Lorsqu’un officier lui a demandé pourquoi il voulait devenir soldat, Ali Mahmud a répondu : « Parce que je veux mériter une Hongroise ! »
Malheureusement, on ne trouve plus de traces de lui par la suite : on ignore s’il a survécu à la guerre ou s’il s’est marié. Espérons qu’il ait trouvé une Hongroise et qu’il ait vécu une vie heureuse.
Cette photo a été prise pendant la Grande Guerre.
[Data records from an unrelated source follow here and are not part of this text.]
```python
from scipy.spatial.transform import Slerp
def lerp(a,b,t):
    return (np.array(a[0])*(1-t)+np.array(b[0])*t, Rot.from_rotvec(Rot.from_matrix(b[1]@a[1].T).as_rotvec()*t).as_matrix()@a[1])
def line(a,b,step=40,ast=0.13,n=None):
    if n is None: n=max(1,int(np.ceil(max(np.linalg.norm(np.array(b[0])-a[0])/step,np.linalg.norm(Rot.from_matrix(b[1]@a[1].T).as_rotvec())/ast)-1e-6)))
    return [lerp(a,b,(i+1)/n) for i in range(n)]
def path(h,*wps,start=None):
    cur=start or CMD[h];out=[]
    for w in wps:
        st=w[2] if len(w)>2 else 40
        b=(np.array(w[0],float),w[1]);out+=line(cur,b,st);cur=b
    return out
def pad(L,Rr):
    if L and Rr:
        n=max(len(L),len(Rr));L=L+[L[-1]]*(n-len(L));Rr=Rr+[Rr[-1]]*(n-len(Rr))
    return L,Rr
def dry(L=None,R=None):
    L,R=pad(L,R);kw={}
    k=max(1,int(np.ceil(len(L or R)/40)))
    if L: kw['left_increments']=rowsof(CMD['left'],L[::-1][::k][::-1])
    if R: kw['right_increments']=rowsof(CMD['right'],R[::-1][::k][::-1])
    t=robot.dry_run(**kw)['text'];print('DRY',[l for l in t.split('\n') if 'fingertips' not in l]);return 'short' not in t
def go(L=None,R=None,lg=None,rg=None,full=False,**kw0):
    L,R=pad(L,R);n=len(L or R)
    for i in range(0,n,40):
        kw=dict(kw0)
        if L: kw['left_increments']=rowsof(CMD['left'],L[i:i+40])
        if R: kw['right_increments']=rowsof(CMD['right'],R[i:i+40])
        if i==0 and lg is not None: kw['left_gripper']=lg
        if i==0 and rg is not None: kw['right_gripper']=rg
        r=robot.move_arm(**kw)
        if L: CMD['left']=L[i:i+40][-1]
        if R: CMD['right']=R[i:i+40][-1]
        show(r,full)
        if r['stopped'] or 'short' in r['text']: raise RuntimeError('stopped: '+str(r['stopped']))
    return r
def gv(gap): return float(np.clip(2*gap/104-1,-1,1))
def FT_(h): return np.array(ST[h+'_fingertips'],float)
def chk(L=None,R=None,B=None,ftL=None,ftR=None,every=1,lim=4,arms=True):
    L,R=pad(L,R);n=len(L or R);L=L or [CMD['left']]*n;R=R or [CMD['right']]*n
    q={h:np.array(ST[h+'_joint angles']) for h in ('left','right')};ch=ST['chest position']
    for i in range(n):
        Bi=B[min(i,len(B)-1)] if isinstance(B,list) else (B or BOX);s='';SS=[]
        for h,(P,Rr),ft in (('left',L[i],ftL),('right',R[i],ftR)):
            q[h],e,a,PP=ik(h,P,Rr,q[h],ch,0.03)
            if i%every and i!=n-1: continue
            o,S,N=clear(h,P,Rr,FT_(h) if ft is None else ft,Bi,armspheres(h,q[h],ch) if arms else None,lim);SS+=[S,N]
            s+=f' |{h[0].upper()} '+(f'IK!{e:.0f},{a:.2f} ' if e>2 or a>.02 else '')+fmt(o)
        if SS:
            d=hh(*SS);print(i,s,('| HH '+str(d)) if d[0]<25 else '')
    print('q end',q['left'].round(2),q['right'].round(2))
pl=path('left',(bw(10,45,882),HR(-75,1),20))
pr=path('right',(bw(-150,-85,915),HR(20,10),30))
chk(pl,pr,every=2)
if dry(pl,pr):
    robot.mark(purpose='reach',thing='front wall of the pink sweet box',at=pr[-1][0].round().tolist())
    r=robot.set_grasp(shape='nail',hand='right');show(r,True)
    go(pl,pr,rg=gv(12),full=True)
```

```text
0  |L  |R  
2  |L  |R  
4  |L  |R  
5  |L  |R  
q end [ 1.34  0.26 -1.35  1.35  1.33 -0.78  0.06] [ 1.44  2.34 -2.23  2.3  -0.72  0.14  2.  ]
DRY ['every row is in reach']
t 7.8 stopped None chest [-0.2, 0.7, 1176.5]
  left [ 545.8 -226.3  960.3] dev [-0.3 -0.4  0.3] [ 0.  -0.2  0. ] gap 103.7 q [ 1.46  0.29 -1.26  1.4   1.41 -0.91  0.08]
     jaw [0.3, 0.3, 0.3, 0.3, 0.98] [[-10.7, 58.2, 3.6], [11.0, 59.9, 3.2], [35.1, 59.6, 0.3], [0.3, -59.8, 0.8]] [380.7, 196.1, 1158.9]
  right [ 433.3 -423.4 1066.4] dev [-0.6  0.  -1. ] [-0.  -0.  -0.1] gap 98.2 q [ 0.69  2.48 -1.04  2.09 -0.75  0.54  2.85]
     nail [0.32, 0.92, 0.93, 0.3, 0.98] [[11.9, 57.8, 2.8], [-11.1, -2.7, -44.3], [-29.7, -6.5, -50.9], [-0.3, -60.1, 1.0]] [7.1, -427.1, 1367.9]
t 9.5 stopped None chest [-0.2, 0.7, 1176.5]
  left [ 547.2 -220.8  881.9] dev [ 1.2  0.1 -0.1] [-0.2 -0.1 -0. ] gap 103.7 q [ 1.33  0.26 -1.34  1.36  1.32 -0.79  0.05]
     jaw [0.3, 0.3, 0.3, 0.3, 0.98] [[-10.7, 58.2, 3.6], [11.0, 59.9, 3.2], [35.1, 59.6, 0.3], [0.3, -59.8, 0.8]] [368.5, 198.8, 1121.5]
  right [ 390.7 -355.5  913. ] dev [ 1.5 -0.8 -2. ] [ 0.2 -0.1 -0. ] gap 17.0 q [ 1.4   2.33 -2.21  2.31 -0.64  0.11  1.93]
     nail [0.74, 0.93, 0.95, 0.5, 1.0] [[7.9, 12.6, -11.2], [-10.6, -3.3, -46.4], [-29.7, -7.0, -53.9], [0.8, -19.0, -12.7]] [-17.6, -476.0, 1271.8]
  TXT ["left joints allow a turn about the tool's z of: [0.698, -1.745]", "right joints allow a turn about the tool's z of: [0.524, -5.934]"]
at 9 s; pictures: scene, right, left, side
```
L’Empire austro-hongrois était peut-être le seul empire européen de l’époque à ne pas être construit autour du nationalisme, mais autour d’un certain universalisme.
L’Empire était composé et reconnaissait plus d’une douzaine d’ethnies distinctes, qui parlaient des langues différentes, suivaient des traditions variées et avaient des histoires propres.
Le seul élément qui unissait l’Empire était le fait que tous ces peuples étaient les sujets de l’Empereur, quelle que soit leur origine ethnique.
C’était un gros problème pendant la guerre qu’avait si imprudemment déclenchée l’Autriche-Hongrie, car les troupes n’avaient souvent pas vraiment envie de se battre, surtout dans un conflit lancé pour venger la mort de l’archiduc François-Ferdinand, que personne – pas même l’Empereur – n’appréciait vraiment.
Les troupes slaves, en particulier, n’avaient guère envie de combattre d’autres Slaves.
On peut spéculer, mais il semble très probable que cette photo ait été un outil de propagande utile, montrant que même quelqu’un venant d’un pays aussi lointain pouvait s’identifier comme Hongrois.
Même des personnes comme lui étaient prêtes à combattre pour leur pays et y étaient autorisées, ce qui illustrait l’unité dont le pays manquait cruellement.